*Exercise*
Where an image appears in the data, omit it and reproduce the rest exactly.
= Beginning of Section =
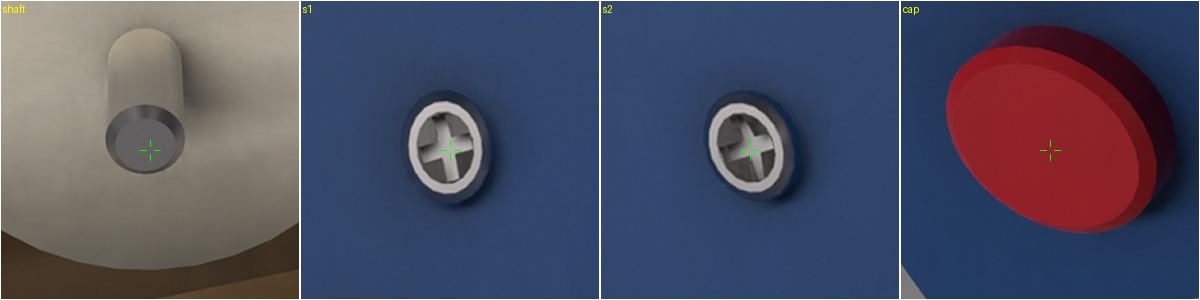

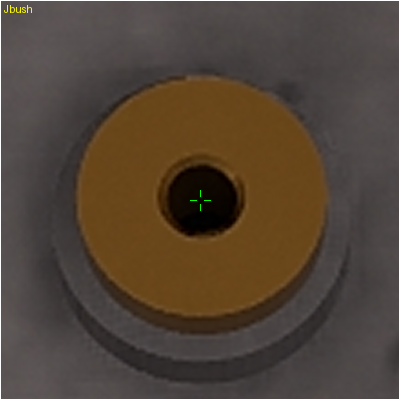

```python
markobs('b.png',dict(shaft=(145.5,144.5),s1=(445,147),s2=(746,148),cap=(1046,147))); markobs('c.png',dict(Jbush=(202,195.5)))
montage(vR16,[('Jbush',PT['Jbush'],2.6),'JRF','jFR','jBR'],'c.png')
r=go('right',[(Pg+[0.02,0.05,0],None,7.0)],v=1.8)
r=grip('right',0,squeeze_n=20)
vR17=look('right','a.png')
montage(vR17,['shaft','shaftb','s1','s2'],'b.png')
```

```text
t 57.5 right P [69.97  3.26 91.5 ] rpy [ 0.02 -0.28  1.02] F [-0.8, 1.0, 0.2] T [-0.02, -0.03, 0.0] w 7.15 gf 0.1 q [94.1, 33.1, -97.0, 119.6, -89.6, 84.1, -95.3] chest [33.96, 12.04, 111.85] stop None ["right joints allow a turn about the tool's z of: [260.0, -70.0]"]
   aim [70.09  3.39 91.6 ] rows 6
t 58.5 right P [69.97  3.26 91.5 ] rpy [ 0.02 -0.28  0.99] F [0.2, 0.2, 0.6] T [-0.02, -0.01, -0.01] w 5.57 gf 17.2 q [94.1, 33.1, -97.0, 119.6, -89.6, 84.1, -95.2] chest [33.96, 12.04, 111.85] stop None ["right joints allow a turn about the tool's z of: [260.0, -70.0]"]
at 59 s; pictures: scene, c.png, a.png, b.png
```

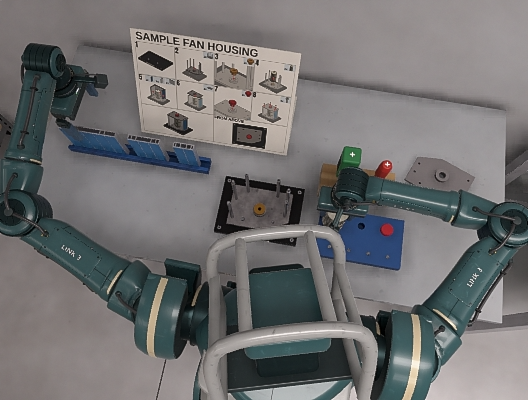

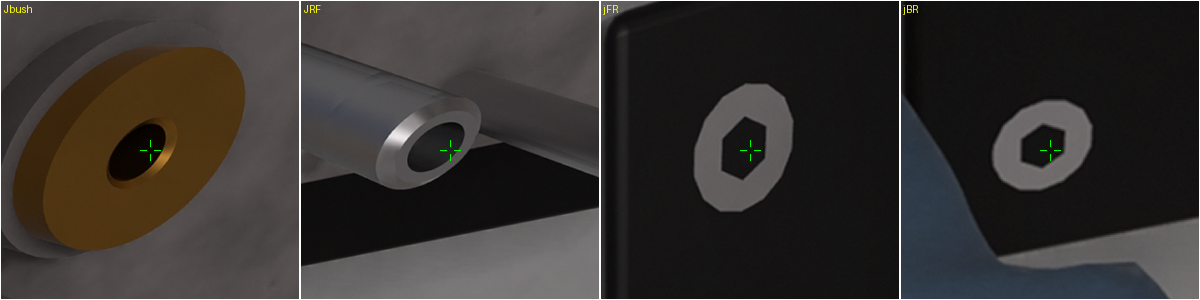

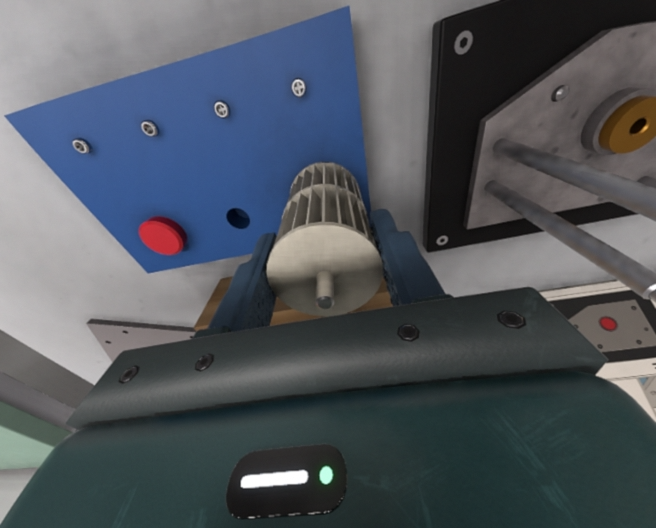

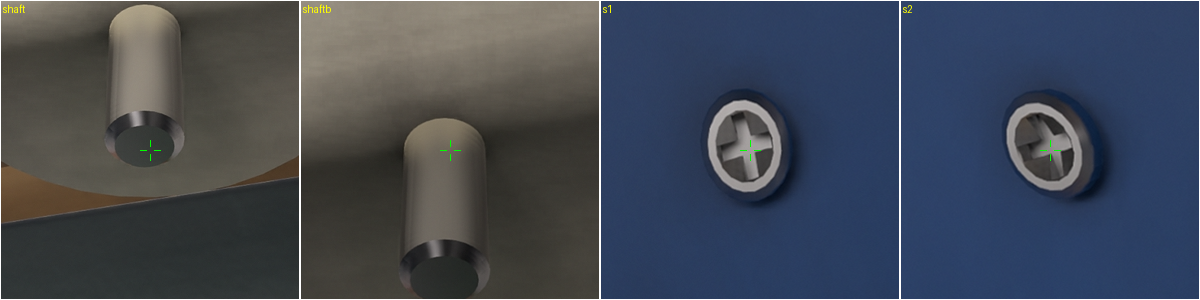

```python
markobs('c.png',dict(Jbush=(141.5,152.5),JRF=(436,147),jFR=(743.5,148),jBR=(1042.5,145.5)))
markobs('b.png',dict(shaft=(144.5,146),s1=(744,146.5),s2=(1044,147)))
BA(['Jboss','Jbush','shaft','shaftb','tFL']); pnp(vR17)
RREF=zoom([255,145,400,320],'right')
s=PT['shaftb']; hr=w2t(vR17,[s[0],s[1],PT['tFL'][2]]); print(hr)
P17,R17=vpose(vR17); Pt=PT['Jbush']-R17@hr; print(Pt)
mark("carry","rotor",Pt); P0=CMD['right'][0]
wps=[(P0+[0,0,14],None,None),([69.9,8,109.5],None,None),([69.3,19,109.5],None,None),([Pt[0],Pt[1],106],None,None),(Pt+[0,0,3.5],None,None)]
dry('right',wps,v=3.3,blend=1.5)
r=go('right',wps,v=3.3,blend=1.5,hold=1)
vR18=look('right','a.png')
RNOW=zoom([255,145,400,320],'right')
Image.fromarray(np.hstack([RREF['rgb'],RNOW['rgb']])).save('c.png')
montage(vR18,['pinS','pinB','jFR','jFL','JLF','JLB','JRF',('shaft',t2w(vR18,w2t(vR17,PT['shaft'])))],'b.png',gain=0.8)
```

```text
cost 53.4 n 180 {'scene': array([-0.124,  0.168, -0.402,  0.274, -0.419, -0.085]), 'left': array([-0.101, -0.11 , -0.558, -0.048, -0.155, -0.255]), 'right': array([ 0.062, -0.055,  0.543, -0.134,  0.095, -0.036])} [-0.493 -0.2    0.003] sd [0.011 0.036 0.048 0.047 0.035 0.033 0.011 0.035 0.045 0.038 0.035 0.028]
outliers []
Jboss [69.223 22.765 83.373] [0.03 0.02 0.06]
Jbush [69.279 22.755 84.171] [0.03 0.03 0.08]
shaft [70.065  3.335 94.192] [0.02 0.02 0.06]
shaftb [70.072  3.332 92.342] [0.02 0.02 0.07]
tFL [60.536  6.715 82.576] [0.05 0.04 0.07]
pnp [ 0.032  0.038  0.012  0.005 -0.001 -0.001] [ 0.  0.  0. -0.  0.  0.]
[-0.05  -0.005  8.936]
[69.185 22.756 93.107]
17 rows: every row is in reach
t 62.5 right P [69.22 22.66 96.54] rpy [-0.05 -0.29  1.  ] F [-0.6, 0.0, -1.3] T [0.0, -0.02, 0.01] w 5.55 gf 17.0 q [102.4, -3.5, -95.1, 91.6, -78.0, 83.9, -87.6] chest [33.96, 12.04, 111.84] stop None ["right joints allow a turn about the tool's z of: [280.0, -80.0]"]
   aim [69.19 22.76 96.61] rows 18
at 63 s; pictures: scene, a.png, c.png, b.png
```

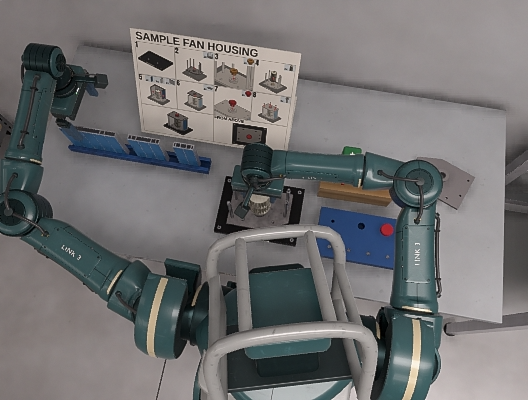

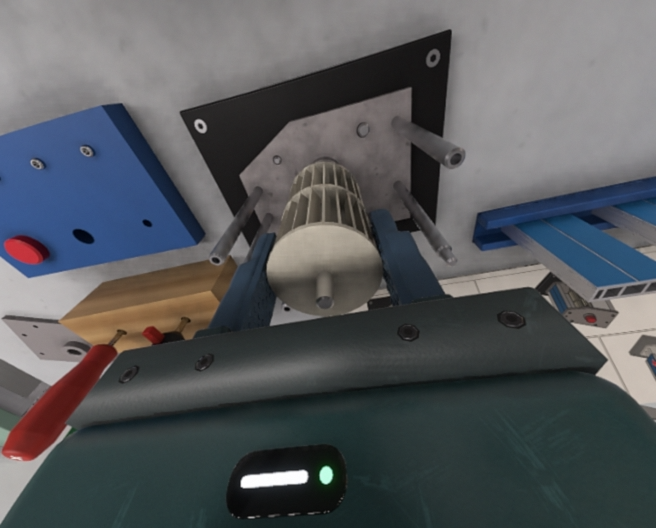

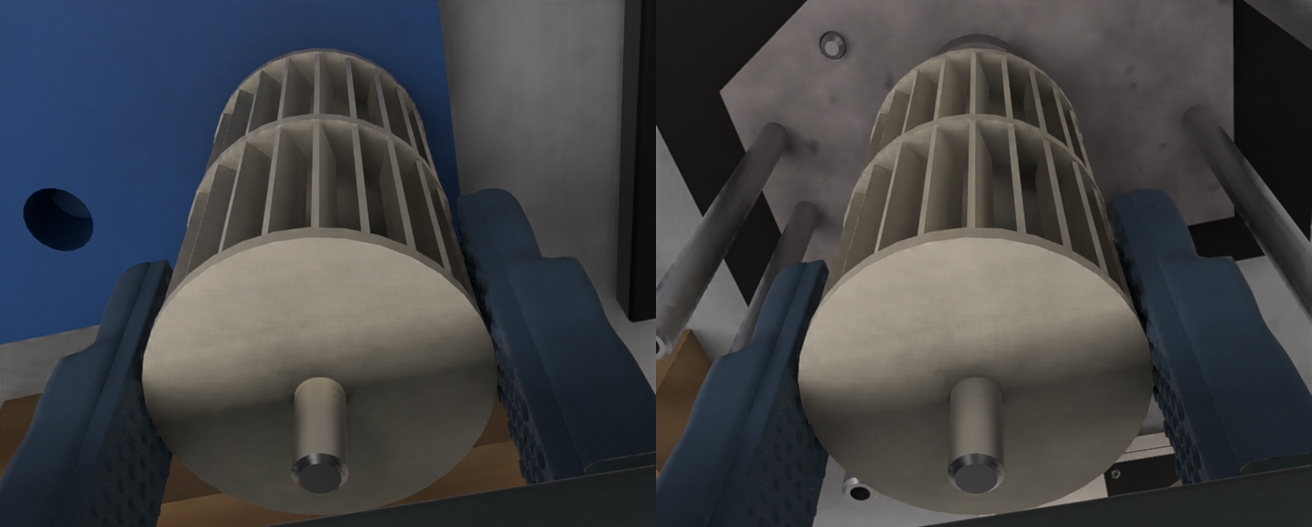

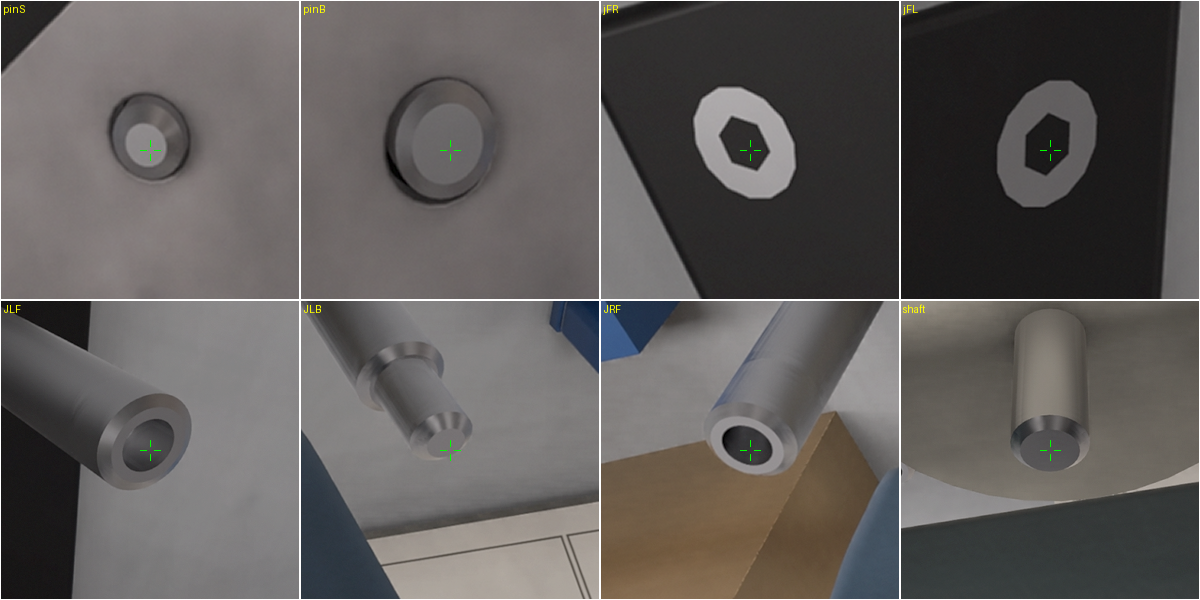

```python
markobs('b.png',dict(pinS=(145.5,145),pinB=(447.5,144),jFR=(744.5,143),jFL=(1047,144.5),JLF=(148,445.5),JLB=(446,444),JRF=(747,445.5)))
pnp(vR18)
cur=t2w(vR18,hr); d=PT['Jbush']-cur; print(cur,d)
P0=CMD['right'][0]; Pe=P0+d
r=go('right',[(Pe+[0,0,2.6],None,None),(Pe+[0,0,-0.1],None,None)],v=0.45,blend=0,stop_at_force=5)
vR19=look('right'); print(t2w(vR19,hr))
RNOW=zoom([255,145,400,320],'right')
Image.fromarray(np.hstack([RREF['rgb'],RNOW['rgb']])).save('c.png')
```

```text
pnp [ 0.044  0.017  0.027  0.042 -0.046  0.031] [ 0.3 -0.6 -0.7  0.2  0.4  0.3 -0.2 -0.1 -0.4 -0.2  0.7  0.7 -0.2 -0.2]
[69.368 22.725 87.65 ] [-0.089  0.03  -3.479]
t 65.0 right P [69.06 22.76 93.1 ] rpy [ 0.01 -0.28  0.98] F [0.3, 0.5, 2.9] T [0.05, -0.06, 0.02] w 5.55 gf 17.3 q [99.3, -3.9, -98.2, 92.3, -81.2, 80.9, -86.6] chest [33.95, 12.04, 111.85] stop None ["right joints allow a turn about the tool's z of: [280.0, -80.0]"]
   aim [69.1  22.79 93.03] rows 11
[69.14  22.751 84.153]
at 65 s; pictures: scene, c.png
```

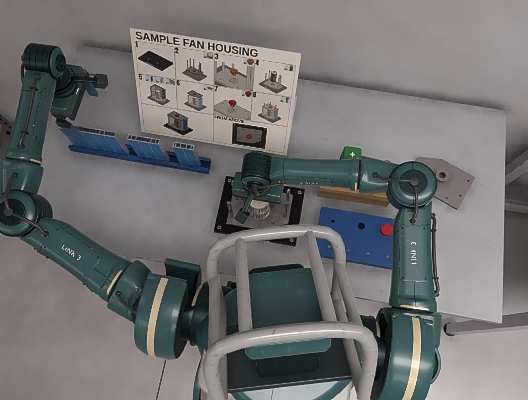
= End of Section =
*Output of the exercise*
```python
markobs('b.png',dict(shaft=(145.5,144.5),s1=(445,147),s2=(746,148),cap=(1046,147))); markobs('c.png',dict(Jbush=(202,195.5)))
montage(vR16,[('Jbush',PT['Jbush'],2.6),'JRF','jFR','jBR'],'c.png')
r=go('right',[(Pg+[0.02,0.05,0],None,7.0)],v=1.8)
r=grip('right',0,squeeze_n=20)
vR17=look('right','a.png')
montage(vR17,['shaft','shaftb','s1','s2'],'b.png')
```

```text
t 57.5 right P [69.97  3.26 91.5 ] rpy [ 0.02 -0.28  1.02] F [-0.8, 1.0, 0.2] T [-0.02, -0.03, 0.0] w 7.15 gf 0.1 q [94.1, 33.1, -97.0, 119.6, -89.6, 84.1, -95.3] chest [33.96, 12.04, 111.85] stop None ["right joints allow a turn about the tool's z of: [260.0, -70.0]"]
   aim [70.09  3.39 91.6 ] rows 6
t 58.5 right P [69.97  3.26 91.5 ] rpy [ 0.02 -0.28  0.99] F [0.2, 0.2, 0.6] T [-0.02, -0.01, -0.01] w 5.57 gf 17.2 q [94.1, 33.1, -97.0, 119.6, -89.6, 84.1, -95.2] chest [33.96, 12.04, 111.85] stop None ["right joints allow a turn about the tool's z of: [260.0, -70.0]"]
at 59 s; pictures: scene, c.png, a.png, b.png
```





```python
markobs('c.png',dict(Jbush=(141.5,152.5),JRF=(436,147),jFR=(743.5,148),jBR=(1042.5,145.5)))
markobs('b.png',dict(shaft=(144.5,146),s1=(744,146.5),s2=(1044,147)))
BA(['Jboss','Jbush','shaft','shaftb','tFL']); pnp(vR17)
RREF=zoom([255,145,400,320],'right')
s=PT['shaftb']; hr=w2t(vR17,[s[0],s[1],PT['tFL'][2]]); print(hr)
P17,R17=vpose(vR17); Pt=PT['Jbush']-R17@hr; print(Pt)
mark("carry","rotor",Pt); P0=CMD['right'][0]
wps=[(P0+[0,0,14],None,None),([69.9,8,109.5],None,None),([69.3,19,109.5],None,None),([Pt[0],Pt[1],106],None,None),(Pt+[0,0,3.5],None,None)]
dry('right',wps,v=3.3,blend=1.5)
r=go('right',wps,v=3.3,blend=1.5,hold=1)
vR18=look('right','a.png')
RNOW=zoom([255,145,400,320],'right')
Image.fromarray(np.hstack([RREF['rgb'],RNOW['rgb']])).save('c.png')
montage(vR18,['pinS','pinB','jFR','jFL','JLF','JLB','JRF',('shaft',t2w(vR18,w2t(vR17,PT['shaft'])))],'b.png',gain=0.8)
```

```text
cost 53.4 n 180 {'scene': array([-0.124,  0.168, -0.402,  0.274, -0.419, -0.085]), 'left': array([-0.101, -0.11 , -0.558, -0.048, -0.155, -0.255]), 'right': array([ 0.062, -0.055,  0.543, -0.134,  0.095, -0.036])} [-0.493 -0.2    0.003] sd [0.011 0.036 0.048 0.047 0.035 0.033 0.011 0.035 0.045 0.038 0.035 0.028]
outliers []
Jboss [69.223 22.765 83.373] [0.03 0.02 0.06]
Jbush [69.279 22.755 84.171] [0.03 0.03 0.08]
shaft [70.065  3.335 94.192] [0.02 0.02 0.06]
shaftb [70.072  3.332 92.342] [0.02 0.02 0.07]
tFL [60.536  6.715 82.576] [0.05 0.04 0.07]
pnp [ 0.032  0.038  0.012  0.005 -0.001 -0.001] [ 0.  0.  0. -0.  0.  0.]
[-0.05  -0.005  8.936]
[69.185 22.756 93.107]
17 rows: every row is in reach
t 62.5 right P [69.22 22.66 96.54] rpy [-0.05 -0.29  1.  ] F [-0.6, 0.0, -1.3] T [0.0, -0.02, 0.01] w 5.55 gf 17.0 q [102.4, -3.5, -95.1, 91.6, -78.0, 83.9, -87.6] chest [33.96, 12.04, 111.84] stop None ["right joints allow a turn about the tool's z of: [280.0, -80.0]"]
   aim [69.19 22.76 96.61] rows 18
at 63 s; pictures: scene, a.png, c.png, b.png
```





```python
markobs('b.png',dict(pinS=(145.5,145),pinB=(447.5,144),jFR=(744.5,143),jFL=(1047,144.5),JLF=(148,445.5),JLB=(446,444),JRF=(747,445.5)))
pnp(vR18)
cur=t2w(vR18,hr); d=PT['Jbush']-cur; print(cur,d)
P0=CMD['right'][0]; Pe=P0+d
r=go('right',[(Pe+[0,0,2.6],None,None),(Pe+[0,0,-0.1],None,None)],v=0.45,blend=0,stop_at_force=5)
vR19=look('right'); print(t2w(vR19,hr))
RNOW=zoom([255,145,400,320],'right')
Image.fromarray(np.hstack([RREF['rgb'],RNOW['rgb']])).save('c.png')
```

```text
pnp [ 0.044  0.017  0.027  0.042 -0.046  0.031] [ 0.3 -0.6 -0.7  0.2  0.4  0.3 -0.2 -0.1 -0.4 -0.2  0.7  0.7 -0.2 -0.2]
[69.368 22.725 87.65 ] [-0.089  0.03  -3.479]
t 65.0 right P [69.06 22.76 93.1 ] rpy [ 0.01 -0.28  0.98] F [0.3, 0.5, 2.9] T [0.05, -0.06, 0.02] w 5.55 gf 17.3 q [99.3, -3.9, -98.2, 92.3, -81.2, 80.9, -86.6] chest [33.95, 12.04, 111.85] stop None ["right joints allow a turn about the tool's z of: [280.0, -80.0]"]
   aim [69.1  22.79 93.03] rows 11
[69.14  22.751 84.153]
at 65 s; pictures: scene, c.png
```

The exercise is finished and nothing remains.